Warning: This library includes all items relevant to health product marketing that we are aware of regardless of quality. Often we do not agree with all or part of the contents.

 

Publication type: Journal Article

Shankar PR, Piryani RM
Medical education and medical educators in South Asia - a set of challenges.
J Coll Physicians Surg Pak. 2009 Jan; 19:(1):52-6
http://www.ncbi.nlm.nih.gov/pubmed/19149982


Abstract:

South Asia has vast unmet health needs especially in rural areas. Community-based medical education can partly address these needs and can serve to introduce students to a number of community health problems. Climate change has the potential to produce major challenges for health and food security in South Asia. Medical students should be taught about climate change and methods to tackle its impact on health. The pharmaceutical industry in South Asia aggressively promotes their products. Disease mongering is becoming more common in South Asia. Educational initiatives to sensitize students regarding promotion are common in developed countries.
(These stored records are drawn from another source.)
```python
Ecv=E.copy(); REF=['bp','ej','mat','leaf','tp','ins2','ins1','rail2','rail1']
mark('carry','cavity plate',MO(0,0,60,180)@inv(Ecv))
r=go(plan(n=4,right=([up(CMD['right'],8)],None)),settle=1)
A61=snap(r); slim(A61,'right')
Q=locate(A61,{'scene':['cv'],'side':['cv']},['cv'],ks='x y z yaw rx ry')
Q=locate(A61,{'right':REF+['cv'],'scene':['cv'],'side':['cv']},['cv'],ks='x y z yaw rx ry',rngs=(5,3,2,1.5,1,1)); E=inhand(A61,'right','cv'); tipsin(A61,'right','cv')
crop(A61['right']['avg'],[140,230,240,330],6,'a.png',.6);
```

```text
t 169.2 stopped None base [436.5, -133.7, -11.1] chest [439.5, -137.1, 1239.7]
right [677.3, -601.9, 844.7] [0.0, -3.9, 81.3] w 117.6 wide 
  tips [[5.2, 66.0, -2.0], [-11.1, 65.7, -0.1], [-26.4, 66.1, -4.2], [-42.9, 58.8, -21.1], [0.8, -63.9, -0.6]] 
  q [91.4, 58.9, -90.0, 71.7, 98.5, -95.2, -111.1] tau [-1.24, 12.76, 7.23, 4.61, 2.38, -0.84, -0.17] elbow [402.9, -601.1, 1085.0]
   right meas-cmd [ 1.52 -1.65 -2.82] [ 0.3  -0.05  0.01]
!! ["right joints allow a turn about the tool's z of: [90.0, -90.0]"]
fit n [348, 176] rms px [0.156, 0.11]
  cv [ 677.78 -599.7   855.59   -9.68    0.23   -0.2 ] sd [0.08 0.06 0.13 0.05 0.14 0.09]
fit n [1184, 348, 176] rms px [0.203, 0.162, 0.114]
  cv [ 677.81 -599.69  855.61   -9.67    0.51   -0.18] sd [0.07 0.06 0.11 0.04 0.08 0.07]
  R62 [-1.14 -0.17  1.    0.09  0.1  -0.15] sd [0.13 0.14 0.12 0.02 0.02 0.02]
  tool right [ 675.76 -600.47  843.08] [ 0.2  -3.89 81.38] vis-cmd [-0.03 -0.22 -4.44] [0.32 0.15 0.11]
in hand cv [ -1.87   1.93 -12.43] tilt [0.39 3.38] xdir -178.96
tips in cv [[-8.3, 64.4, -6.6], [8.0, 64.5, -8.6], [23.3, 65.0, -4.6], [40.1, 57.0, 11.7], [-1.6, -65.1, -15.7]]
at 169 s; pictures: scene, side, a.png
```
In Nepal, an educational initiative critically looks at the industry’s promotional tactics. Similar initiatives are required in other medical schools. The nature of the doctor-patient relationship is changing. An increasing demand for patient autonomy and for their involvement in therapeutic decisions is seen. Access to the internet and internet sources of health information is increasing. Medical schools should address these issues as well. Medical Humanities modules and courses in communication skills are required. Research can play an important role in alleviating the health problems of South Asia. Students should be taught the basics of scientific research and student research should be strongly encouraged.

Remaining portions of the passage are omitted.